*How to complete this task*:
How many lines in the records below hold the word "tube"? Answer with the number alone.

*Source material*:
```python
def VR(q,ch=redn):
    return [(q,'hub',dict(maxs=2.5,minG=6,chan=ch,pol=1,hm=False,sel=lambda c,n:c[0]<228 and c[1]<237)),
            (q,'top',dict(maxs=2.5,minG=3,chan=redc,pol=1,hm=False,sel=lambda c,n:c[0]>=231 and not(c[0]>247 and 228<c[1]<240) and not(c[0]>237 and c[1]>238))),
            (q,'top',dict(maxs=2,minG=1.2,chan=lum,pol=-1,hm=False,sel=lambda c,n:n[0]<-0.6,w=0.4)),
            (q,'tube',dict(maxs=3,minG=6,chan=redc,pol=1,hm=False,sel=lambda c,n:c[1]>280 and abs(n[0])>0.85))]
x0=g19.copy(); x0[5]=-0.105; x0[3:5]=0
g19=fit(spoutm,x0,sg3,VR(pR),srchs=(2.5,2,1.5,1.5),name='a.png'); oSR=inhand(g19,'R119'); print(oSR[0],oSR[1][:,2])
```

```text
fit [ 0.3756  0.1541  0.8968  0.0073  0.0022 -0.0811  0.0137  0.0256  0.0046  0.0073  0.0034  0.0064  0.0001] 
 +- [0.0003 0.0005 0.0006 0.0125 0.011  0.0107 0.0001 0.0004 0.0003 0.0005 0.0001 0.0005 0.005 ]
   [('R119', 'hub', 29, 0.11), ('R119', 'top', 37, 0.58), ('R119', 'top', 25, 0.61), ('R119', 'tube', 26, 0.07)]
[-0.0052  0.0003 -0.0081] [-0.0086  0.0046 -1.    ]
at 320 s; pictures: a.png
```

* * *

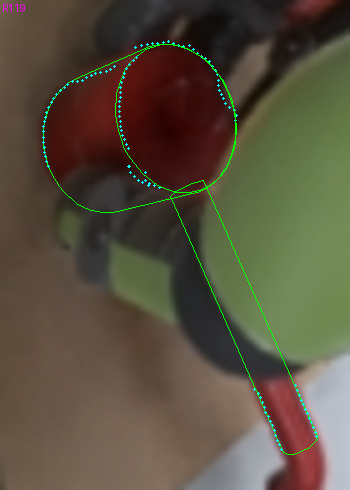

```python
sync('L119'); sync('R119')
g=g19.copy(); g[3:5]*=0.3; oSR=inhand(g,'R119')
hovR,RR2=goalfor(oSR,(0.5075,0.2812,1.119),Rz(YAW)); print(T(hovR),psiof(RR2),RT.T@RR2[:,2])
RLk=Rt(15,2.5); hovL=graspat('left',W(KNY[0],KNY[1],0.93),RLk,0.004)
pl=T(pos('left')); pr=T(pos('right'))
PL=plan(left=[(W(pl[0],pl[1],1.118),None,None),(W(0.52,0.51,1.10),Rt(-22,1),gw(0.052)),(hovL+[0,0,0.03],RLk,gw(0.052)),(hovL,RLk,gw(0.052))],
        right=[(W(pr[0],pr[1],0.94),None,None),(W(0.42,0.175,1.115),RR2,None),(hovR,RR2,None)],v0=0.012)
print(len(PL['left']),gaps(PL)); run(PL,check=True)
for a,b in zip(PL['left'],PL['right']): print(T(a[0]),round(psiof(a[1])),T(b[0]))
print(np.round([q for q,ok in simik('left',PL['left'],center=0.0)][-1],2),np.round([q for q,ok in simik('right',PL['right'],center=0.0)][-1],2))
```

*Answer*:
2